This is the second post of a five-part guest blog series.
Tracie Welser is a graduate of the 2010 Clarion West Writers Workshop. When she’s not parenting or teaching Women’s Studies and grammar in a classroom near you, she might be obsessing over owls, drumming, stories about time travel, or utopias and dystopias at www.thisisnotanowl.com.
As this blog tells me with humor and flair, I’m not alone in the daily struggle to carve out space for my creative life. Disruptive energy brews and swirls around kids in the palpable manner of that cute little dust cloud following Pigpen around in Charlie Brown comics. When my son comes near me, my internal red-alert sounds. I automatically guard my toes against inadvertent stomping, and I clutch personal electronics closer in hopes they aren’t about to be shorted out by squirted CapriSun. The creative work of my brain switches to a subroutine in the background while my forebrain attempts to answer endless questions, such as “Mommy, why was the Arc de Triomphe built?” and “What is this I found in my nose?” and “Do you think Mothman sightings are real?”
My son is intrigued by the world and pays attention to details that seem insignificant or even invisible to other people.
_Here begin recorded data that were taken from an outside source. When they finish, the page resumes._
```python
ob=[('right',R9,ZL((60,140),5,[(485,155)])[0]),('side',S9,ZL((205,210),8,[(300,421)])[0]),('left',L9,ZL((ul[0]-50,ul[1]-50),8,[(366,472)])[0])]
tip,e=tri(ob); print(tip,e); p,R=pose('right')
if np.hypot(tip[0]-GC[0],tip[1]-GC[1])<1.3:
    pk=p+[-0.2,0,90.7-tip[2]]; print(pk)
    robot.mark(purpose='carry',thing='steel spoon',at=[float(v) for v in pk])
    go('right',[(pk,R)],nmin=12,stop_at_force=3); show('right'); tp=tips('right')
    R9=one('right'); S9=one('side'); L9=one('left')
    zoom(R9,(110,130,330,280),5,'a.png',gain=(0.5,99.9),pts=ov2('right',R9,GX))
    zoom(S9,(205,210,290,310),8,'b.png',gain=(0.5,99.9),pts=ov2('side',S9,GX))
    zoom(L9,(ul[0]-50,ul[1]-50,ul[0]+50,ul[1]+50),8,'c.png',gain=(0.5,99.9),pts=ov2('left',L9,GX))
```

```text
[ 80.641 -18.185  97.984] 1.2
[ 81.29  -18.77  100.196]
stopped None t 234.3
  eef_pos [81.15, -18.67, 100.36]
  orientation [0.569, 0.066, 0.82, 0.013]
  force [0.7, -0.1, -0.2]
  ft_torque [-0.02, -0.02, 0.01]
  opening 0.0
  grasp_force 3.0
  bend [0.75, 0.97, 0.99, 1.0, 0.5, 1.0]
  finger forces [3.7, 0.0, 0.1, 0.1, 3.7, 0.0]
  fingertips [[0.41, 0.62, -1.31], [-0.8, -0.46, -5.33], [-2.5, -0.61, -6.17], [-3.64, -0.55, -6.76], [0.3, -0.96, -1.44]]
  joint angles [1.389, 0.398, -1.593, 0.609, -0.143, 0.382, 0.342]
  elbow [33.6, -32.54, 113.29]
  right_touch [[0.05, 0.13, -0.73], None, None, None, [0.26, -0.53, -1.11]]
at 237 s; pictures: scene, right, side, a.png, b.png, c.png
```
There’s a certain magic to this, experiencing the world through his extraordinary senses. For instance, when he was very small, he was captivated by the texture of sand, and I spent countless hours at the public park with him, playing in the sand, my own stress trickling away as we shifted the cool sand through our fingers together.
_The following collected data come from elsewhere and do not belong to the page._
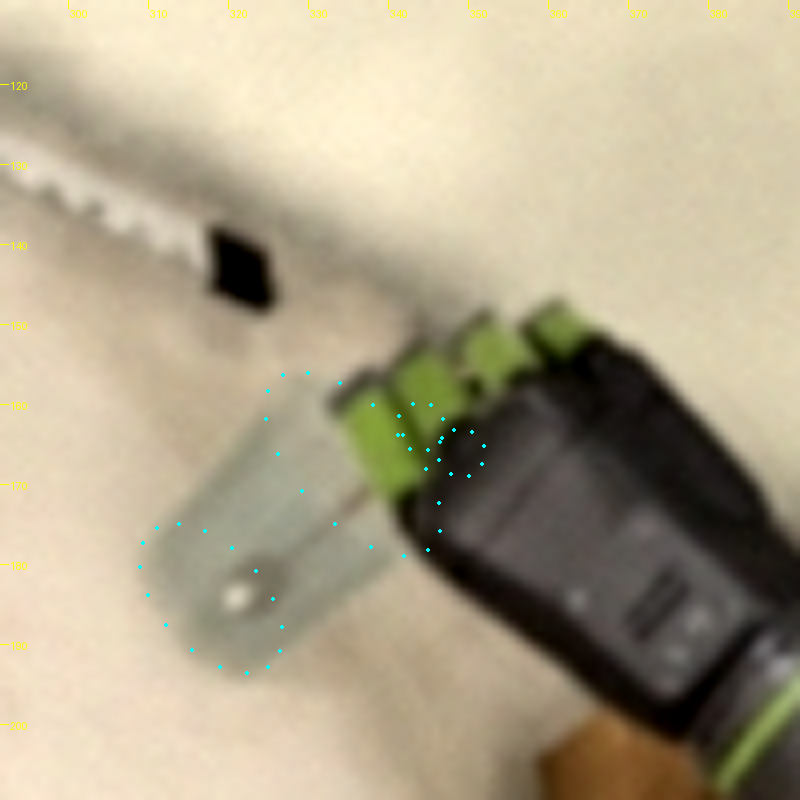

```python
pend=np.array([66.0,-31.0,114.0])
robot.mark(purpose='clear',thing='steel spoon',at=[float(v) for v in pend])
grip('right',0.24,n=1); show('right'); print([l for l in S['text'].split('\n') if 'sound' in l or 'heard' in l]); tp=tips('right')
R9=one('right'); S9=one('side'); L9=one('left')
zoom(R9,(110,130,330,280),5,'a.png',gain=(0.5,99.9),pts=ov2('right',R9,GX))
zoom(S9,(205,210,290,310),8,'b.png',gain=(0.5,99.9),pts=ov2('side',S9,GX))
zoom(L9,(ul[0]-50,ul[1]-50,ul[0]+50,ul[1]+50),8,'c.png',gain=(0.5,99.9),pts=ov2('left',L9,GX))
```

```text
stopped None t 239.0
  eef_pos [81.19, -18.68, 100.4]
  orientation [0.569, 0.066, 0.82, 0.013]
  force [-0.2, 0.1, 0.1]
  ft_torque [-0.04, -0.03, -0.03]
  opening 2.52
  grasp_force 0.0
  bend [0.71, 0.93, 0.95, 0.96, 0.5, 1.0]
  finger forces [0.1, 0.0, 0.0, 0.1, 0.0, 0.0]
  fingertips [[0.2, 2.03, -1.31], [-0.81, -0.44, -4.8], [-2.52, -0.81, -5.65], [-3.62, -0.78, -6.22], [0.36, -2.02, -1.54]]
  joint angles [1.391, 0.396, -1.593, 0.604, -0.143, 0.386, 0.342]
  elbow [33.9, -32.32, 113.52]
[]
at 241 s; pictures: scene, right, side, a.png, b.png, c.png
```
But my son’s attention to detail comes at a cost, as I’m constantly pulled out my world, my creative life, and into his. I’m cruising along, writing my blessed heart out or indulging in a well-crafted story by a fellow writer. Wheels are turning, words are flowing, my sense of wonder is engaged. Writers need this. And then, abruptly, I’m yanked out by the oft-repeated preface to another seemingly random question, “There’s just one thing I don’t understand.” Or, alternately, “You’ve just gotta come see this [snail, socket wrench, plastic rhinestone] I found!”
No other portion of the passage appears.